17[502] Les écrits sont naturellement accessibles à tous ceux qui savent lire. Par conséquent, un philosophe qui choisirait la seconde voie pourrait exposer seulement les opinions qui conviennent à la majorité non philosophique : tous ses écrits devraient être, à strictement parler, exotériques. Ces opinions ne s’accorderaient pas à tous égards avec la vérité. Étant un philosophe, c’est-à-dire, haïssant « le mensonge dans l’âme » plus que toute autre choser, il ne s’abuserait pas sur le fait que de telles opinions sont simplement des « contes vraisemblables », ou des « nobles mensonges », ou des « opinions probables », et il laisserait ses lecteurs philosophes dégager la vérité de la présentation poétique ou dialectique de celle-ci. Mais il irait à l’encontre de son but s’il indiquait clairement laquelle de ses déclarations exprime un noble mensonge, et laquelle exprime la vérité, encore plus noble. Pour les lecteurs philosophes, il ferait presque plus qu’il n’est nécessaire en attirant leur attention sur le fait qu’il n’a pas élevé d’objection contre le fait de raconter des mensonges qui soient nobles, ou des contes qui ressemblent simplement à la vérité. Au moins du point de vue de l’historien de la littérature, il n’y a pas, entre le philosophe prémoderne typique (qui est difficile à distinguer du poète prémoderne) et le philosophe moderne typique, de différence plus digne d’attention que danss leurs attitudes envers les « nobles (ou justes) mensonges », les « pieuses tromperies », le « ductus obliquus » [la « voie détournée »]19 ou l’« économie de la vérité ». Tout lecteur moderne respectueux des convenances est forcément choqué par la simple suggestion qu’un grand homme pourrait avoir délibérément trompé la grande majorité de ses lecteurs20. Et cependant, comme un théologien libéral l’a remarqué un jour, ces imitateurs [503] d’Ulysse plein de ressources étaient peut-être simplement plus sincères que nous lorsqu’ils appelaient « mentir noblement » ce que nous appellerions « prendre en considération ses responsabilités sociales ».
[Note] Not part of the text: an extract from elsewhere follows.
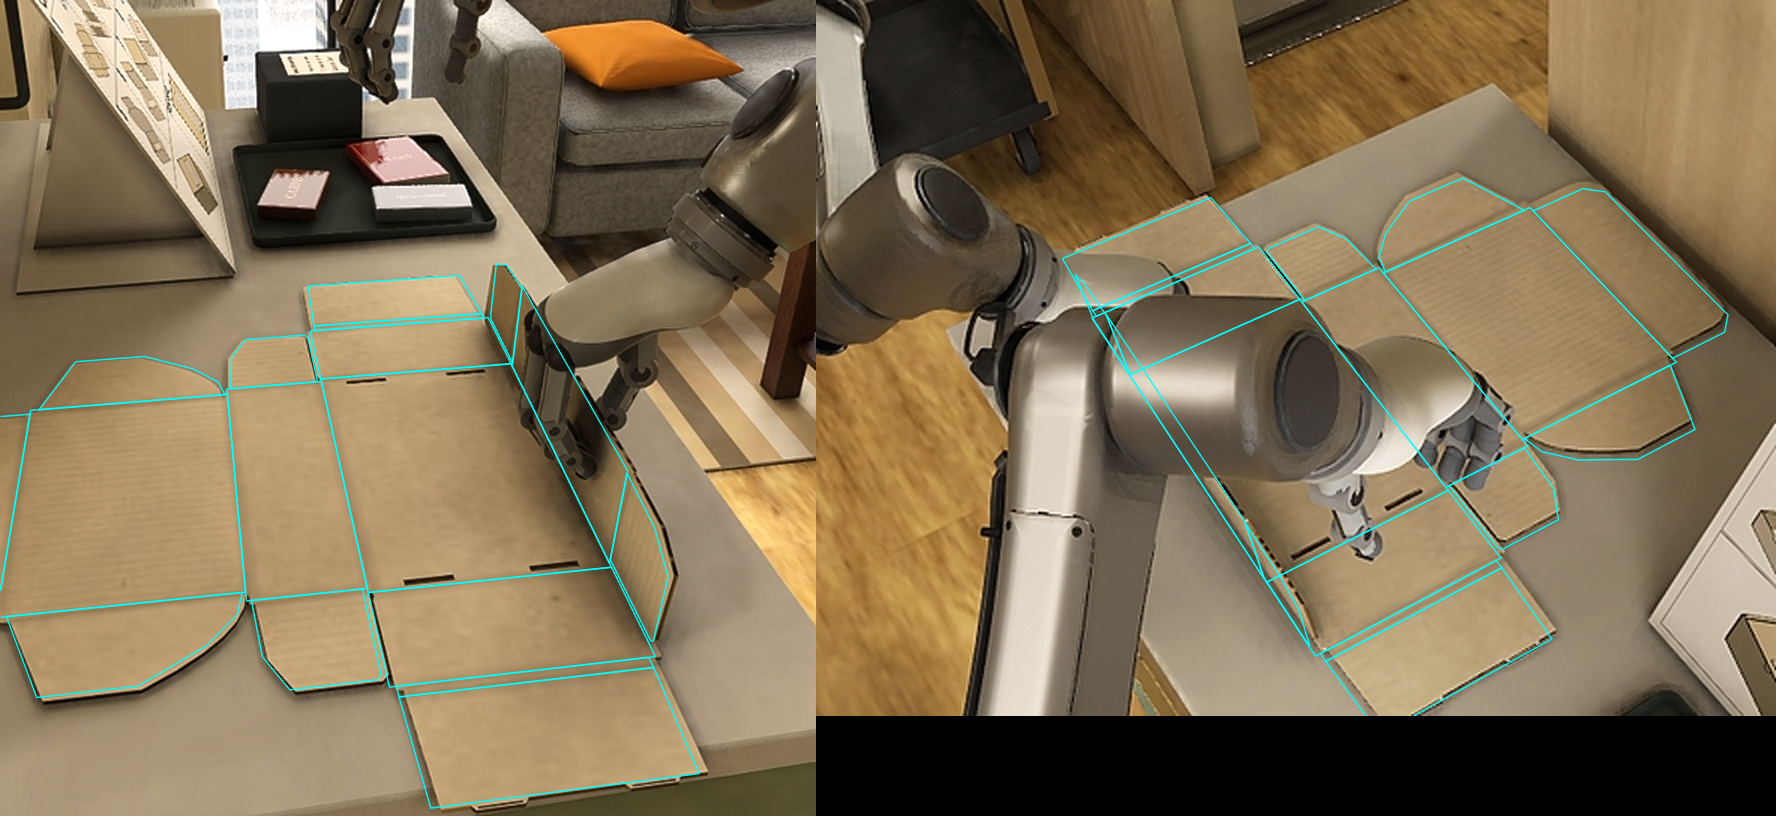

18Un livre exotérique contient donc deux enseignements : un enseignement populaire à caractère édifiant, qui est au premier plan, et un enseignement philosophique concernant le sujet le plus important, qui est indiqué seulement entre les lignes21. Il ne s’agit pas de nier que certains grands écrivains pourraient avoir énoncé certaines vérités importantes tout à fait ouvertement, en usant, comme porte-parole, de quelque personnage de mauvaise réputation : ils montreraient ainsi combien ils désapprouvaient l’expression des vérités en question. Il y aurait donc une bonne raison à ce que nous trouvions, dans la plus grande littérature du passé, autant d’intéressants démons, fous, mendiants, sophistes, ivrognes, épicuriens et bouffons. Ceux à qui de tels livres sont véritablement adressés ne sont, cependant, ni la majorité non philosophique ni le parfait philosophe en tant que tel, mais les jeunes gens qui pourraient devenir philosophes : les philosophes en puissance doivent être conduits, étape par étape, [504] des vues populaires, qui sont indispensables à toutes fins pratiques et politiques, à la vérité, qui est purement et simplement théorique, guidés par certains traits ostentatoirement énigmatiques de la présentation de l’enseignement populaire – obscurité du plan, contradictions, pseudonymes, répétitions inexactes de déclarations antérieures, expressions étranges, etc. De tels traits ne troublent pas le sommeil de ceux qui ne peuvent pas voir la forêt derrière les arbres, mais agissent comme des pierres d’achoppement stimulantes pour ceux qui le peuvent. Tous les livres de ce genre doivent leur existence à l’amour du philosophe mature pour les jeunes chiens22 de sa race, dont il veut être aimé en retour : tous les livres exotériques sont des « discours écrits causés par l’amour ».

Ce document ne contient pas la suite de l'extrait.